その次にくるのは「安心」「安全」です。そのために大事なのは、どこで育ったかわかる木材を使うことだと考えていて、私は九州の材料、特に八女の木でおもちゃを作ることにこだわっています。政府の方針で、建築材の柱などすることを想定してスギの木が植えられたのですが、八女のスギは適齢期を過ぎているんですよ。もうその用途では使えません。なので私たちが取り組んでいるのは、適齢期を過ぎた八女のスギやヒノキで作れる商品です。「八女の材料で作れるもの」という発想から新商品を作ることもあります。まだまだ数は少ないですが、ここ数年でかなり増やしていますよ。

Q:「木」という素材の良さとは?

学習中の子供の姿勢を正す「ぐっポス」という商品には、八女の材料を使っています。開発にあたってはスギ、ヒノキ、クスという八女に豊富に植えられている材料で試作を行いました。その結果、採用したのがスギです。というのも開発にあたって100名に目隠ししてもらい、どの材料かわからない状態で3種類を握ってもらったところ、95%以上が「スギがいい」と答えたんです。それが私たちにとってもものすごくよかった。スギが一番豊富にあり、使わなければいけない材料ですからね。
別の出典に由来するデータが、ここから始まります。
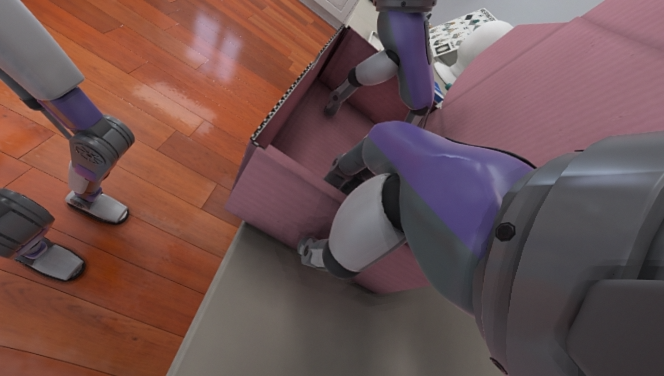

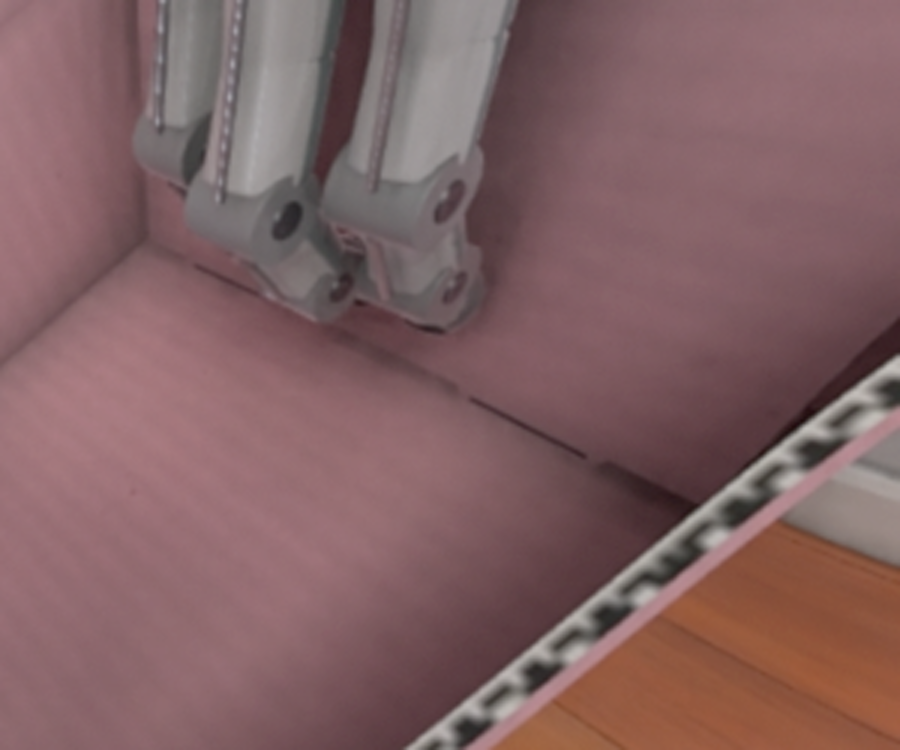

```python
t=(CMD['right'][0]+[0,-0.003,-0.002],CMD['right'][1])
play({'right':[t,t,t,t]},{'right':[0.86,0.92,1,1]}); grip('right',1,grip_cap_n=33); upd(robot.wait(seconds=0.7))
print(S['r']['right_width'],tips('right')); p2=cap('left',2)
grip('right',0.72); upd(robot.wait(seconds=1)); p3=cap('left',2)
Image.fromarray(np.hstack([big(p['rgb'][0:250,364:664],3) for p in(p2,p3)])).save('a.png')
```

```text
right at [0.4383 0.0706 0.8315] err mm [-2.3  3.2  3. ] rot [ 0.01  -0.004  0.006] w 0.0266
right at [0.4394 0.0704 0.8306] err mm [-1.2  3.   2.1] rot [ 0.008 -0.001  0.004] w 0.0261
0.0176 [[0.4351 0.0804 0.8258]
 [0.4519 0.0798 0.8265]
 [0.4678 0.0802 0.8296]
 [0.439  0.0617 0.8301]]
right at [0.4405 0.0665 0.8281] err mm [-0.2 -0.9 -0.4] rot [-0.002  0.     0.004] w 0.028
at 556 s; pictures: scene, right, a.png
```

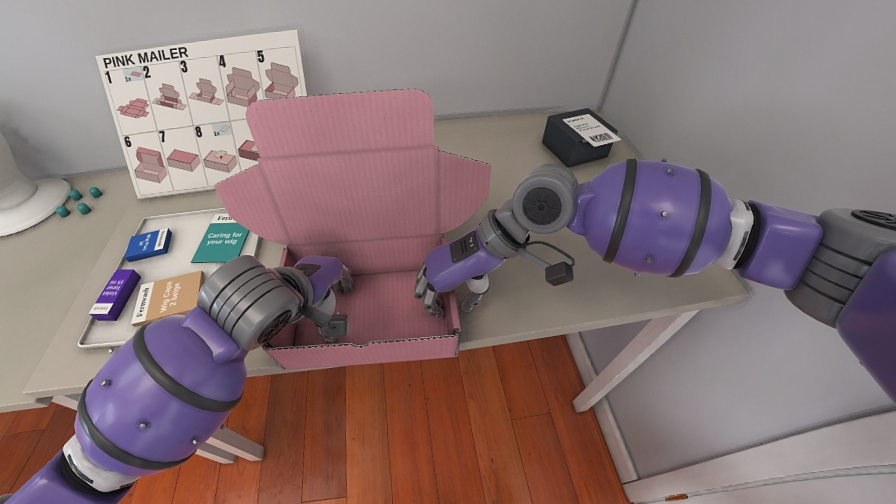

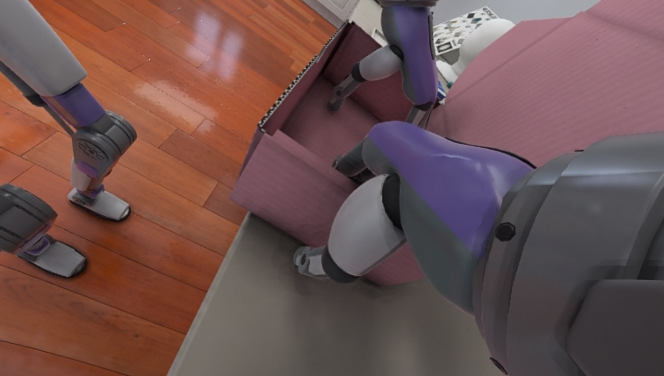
木という材料は柔らかいほど、温かみが感じられるようです。これまでに色々な材料を削ってきましたけれど、それは間違いない。スギ、ヒノキは柔らかくて独楽に向かないので、八女の豊富なスギを使うのには、木のおもちゃが適しています。丁寧に研磨した木は、赤ちゃんが触っても気持ちいいと感じられる肌触りです。だから私たちが作る木のおもちゃは、赤ちゃんが最初に触れる道具でありたい。「お母さんとお父さんの肌の次に、赤ちゃんが触れるもの」、という考え方で作っています。